Il mobbing, se pur posto in essere nel solo ambito del rapporto lavorativo, può astrattamente configurare il reato di stalking se i comportamenti vessatori realizzano uno degli eventi previsti dall’art. 612 bis del cod. pen.
La Corte di Cassazione con la sentenza n. 128/2022 ha condannato per stalking un datore di lavoro
che aveva reiteratamente minacciato alcuni sui dipendenti di “cementarli in un pilastro”, che li aveva invitati a confrontarsi fisicamente con lui, che li aveva esposti a pubblici ed umilianti rimproveri, e che li aveva sottoposti a procedimenti disciplinari culminati anche con il licenziamento, al fine di creare terrore tra di essi.
Secondo la Suprema Corte, il mobbing – e cioè (in estrema sintesi e senza alcuna pretesa di completezza) la mirata reiterazione di plurimi atteggiamenti vessatori, convergenti nell’esprimere ostilità verso la vittima e preordinati a mortificare e a isolare il dipendente nell’ambiente di lavoro – ha in comune con lo stalking la reiterazione delle condotte che, complessivamente considerate, risultano moleste e lesive dell’integrità psicofisica e della personalità della vittima.

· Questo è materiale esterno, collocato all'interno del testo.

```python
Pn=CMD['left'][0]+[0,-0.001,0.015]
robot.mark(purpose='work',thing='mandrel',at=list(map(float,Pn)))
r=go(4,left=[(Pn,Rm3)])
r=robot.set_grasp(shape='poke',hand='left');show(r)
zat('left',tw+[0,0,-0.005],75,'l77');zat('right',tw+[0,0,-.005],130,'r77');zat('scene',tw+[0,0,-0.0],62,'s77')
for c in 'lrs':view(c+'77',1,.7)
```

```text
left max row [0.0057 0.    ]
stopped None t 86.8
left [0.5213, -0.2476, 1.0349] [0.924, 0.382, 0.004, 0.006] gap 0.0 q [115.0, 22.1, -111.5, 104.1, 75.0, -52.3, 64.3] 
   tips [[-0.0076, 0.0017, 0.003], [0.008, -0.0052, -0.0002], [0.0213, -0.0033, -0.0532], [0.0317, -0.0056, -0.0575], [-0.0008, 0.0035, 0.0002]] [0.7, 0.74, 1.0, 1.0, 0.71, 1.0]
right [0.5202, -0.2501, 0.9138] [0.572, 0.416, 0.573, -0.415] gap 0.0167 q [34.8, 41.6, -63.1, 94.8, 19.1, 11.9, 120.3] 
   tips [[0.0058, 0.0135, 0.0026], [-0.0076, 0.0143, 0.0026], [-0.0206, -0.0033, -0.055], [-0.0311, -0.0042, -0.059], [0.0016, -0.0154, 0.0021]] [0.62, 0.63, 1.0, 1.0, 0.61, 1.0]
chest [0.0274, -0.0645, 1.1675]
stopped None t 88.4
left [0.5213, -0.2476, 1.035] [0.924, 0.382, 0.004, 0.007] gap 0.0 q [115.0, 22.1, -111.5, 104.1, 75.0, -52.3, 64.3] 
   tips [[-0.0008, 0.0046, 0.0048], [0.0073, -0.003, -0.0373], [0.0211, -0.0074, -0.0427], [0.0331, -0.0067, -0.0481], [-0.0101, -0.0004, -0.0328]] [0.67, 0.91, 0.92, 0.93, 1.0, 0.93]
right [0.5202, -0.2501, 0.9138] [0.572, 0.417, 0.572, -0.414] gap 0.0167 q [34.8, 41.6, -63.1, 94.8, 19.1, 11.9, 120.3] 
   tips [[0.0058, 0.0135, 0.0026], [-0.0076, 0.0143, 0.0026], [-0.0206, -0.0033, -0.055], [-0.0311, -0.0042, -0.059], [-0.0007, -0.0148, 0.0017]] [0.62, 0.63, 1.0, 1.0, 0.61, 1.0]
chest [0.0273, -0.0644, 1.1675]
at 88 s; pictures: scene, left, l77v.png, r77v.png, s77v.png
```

Tali elementi comuni, confermano che il mobbing può anche configurare il reato di stalking di cui all’art. 612 bis del c.p, ove i comportamenti vessatori ingenerino nella vittima il perdurante e grave stato di ansia o di paura, il fondato timore per l’incolumità propria o di un prossimo congiunto o di persona al medesimo legata da relazione affettiva, l’alterazione delle proprie abitudini di vita. Del tutto irrilevante e quindi il contesto entro il quale si realizza la condotta vessatoria, sia esso il luogo di lavoro o la vita privata.
La finalità persecutoria assume quindi una fondamentante funzione selettiva, nel senso che, affinché si configuri un’ipotesi di mobbing è sempre necessario che il lavoratore alleghi e provi che i comportamenti datoriali siano frutto di un disegno persecutorio preordinato alla prevaricazione. Perché invece si possa configurare il reato di stalking è necessario che i comportamenti persecutori voluti e reiterati siano astrattamente idonei, per la loro reiterazione e per le loro modalità, ad arrecare un vulnus alla libera autodeterminazione della persona offesa, determinando uno degli eventi previsti dall’art. 612 bis c.p., secondo cui, giova ricordarlo, «Salvo che il fatto costituisca piu’ grave reato, e’ punito con la reclusione da un anno a sei anni e sei mesi [pene aumentate di recente con la L. n. 69/2019, c.d. Codice Rosso, n.d.r.] chiunque, con condotte reiterate, minaccia o molesta taluno in modo da cagionare un perdurante e grave stato di ansia o di paura ovvero da ingenerare un fondato timore per l’incolumità propria o di un prossimo congiunto o di persona al medesimo legata da relazione affettiva ovvero da costringere lo stesso ad alterare le proprie abitudini di vita».
È importante rilevare che si tratta di fattispecie differenti che nascono in settori del diritto differenti tra di loro. La sovrapposizione semplicistica di una fattispecie del diritto penale (in questo caso, lo stalking) con una di diritto civile (nel caso che ci occupa, il mobbing) rischia di essere “scivolosa” e controproducente se non viene verificata caso per caso.